Gisler erforscht die Persönlichkeit eines nicht mehr ganz jungen aber auch noch nicht wirklich alten Mannes, Florian Burkhardt. In den 1990er Jahren hat Florian B. als Model die Welt gesehen, machte sich daran Hollywood zu erobern, wurde unter dem Pseudonym „Electroboy“ zu einer Schlüsselfigur der kommerziellen Party-Szene in der Schweiz. Jetzt haust er in Bochum, in ärmlichen Verhältnissen, geplagt von Misserfolg und häufigen Panikattacken. Das Drehen des Films hat sicher auch etwas von einer Therapie für Florian Burkhardt gehabt. Er beweist sich im Interview mit Gisler nämlich selbst, und damit dem Publikum, dass es auch „ganz unten“ möglich ist, die eigene Würde zu bewahren.

Das klug geführte Interview des Regisseurs mit dem Protagonisten steht im Zentrum des Films. Als Zuschauer kommt man dabei der Titelfigur sehr nah. Doch man wird nie zum Voyeur.
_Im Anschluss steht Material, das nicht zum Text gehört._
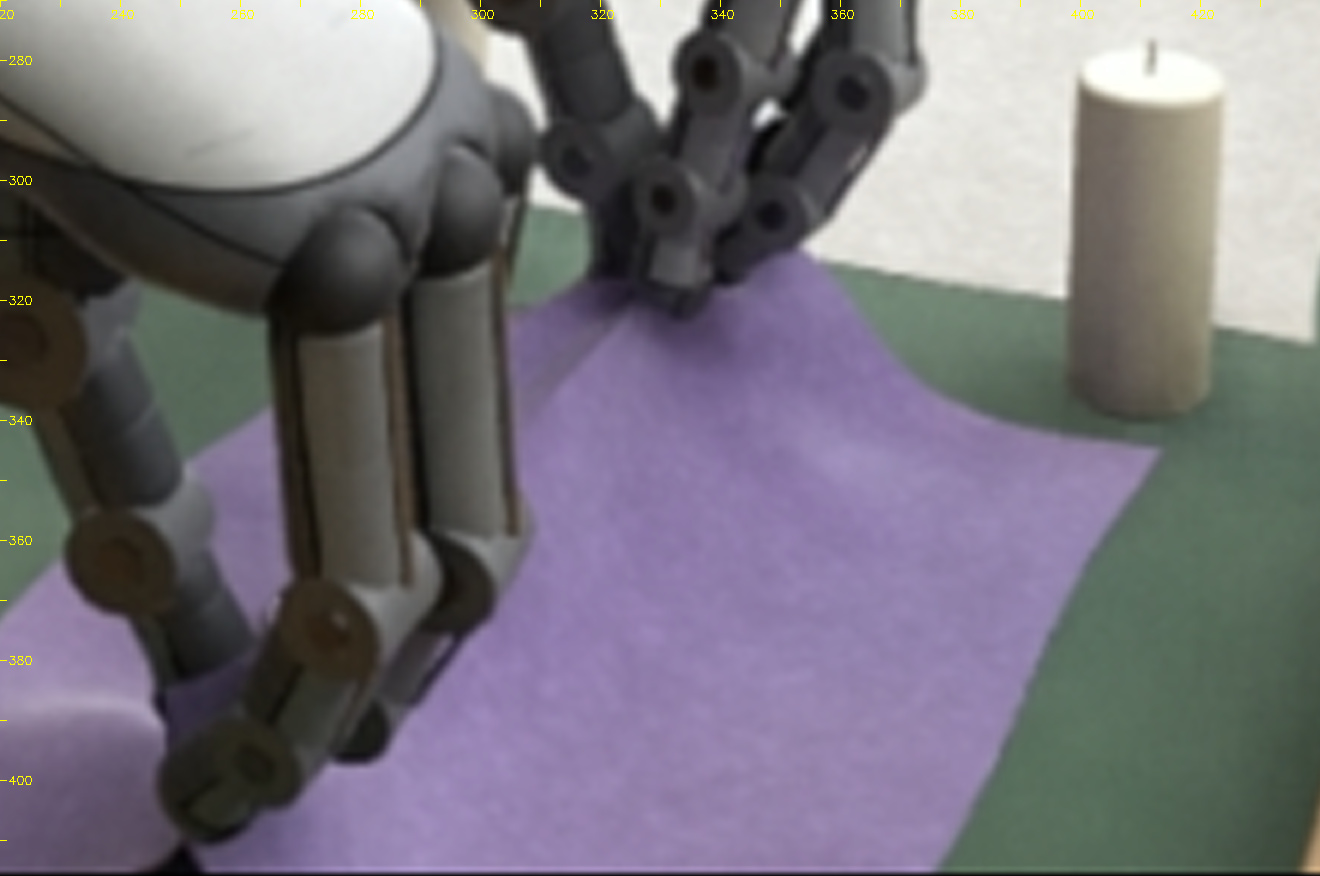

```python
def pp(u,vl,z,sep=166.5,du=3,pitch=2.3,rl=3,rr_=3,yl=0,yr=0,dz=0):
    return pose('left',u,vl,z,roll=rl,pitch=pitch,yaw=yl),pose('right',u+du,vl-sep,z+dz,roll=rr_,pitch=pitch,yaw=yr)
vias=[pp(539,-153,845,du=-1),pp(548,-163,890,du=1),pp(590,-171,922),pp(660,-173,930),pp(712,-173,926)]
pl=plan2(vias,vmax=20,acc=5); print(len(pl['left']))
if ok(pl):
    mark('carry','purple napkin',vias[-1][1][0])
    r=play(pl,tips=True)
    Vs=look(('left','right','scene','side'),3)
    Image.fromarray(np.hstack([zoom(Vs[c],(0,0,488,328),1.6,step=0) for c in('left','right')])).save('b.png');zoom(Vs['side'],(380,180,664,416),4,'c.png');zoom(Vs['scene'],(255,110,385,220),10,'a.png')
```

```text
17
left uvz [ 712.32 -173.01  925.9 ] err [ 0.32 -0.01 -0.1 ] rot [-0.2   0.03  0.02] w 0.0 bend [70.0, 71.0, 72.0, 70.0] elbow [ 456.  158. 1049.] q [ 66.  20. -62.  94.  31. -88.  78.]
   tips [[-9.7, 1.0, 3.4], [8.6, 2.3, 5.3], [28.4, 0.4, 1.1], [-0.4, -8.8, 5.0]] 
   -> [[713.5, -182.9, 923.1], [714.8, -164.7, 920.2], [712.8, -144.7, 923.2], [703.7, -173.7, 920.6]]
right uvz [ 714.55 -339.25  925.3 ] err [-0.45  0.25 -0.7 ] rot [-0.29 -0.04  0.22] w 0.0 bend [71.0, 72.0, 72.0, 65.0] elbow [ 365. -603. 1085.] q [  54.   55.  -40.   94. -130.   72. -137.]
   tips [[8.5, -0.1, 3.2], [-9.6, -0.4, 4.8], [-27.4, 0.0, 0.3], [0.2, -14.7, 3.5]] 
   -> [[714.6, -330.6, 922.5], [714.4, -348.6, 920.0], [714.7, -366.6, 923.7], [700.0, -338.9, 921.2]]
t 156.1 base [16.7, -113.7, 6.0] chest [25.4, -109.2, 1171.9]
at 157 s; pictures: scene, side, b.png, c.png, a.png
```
Marcel Gisler ist nicht auf Sensationen aus, nicht darauf, eine Persönlichkeit zu entblättern. Er ergründet vielmehr welche Möglichkeiten Menschen haben, die sich in schillernden Träumen verlieren, wieder Bodehaftung zu bekommen. Dabei verschweigt der Film nicht, wie schwer das sein kann. Genau das macht seine enorme Wirkung aus.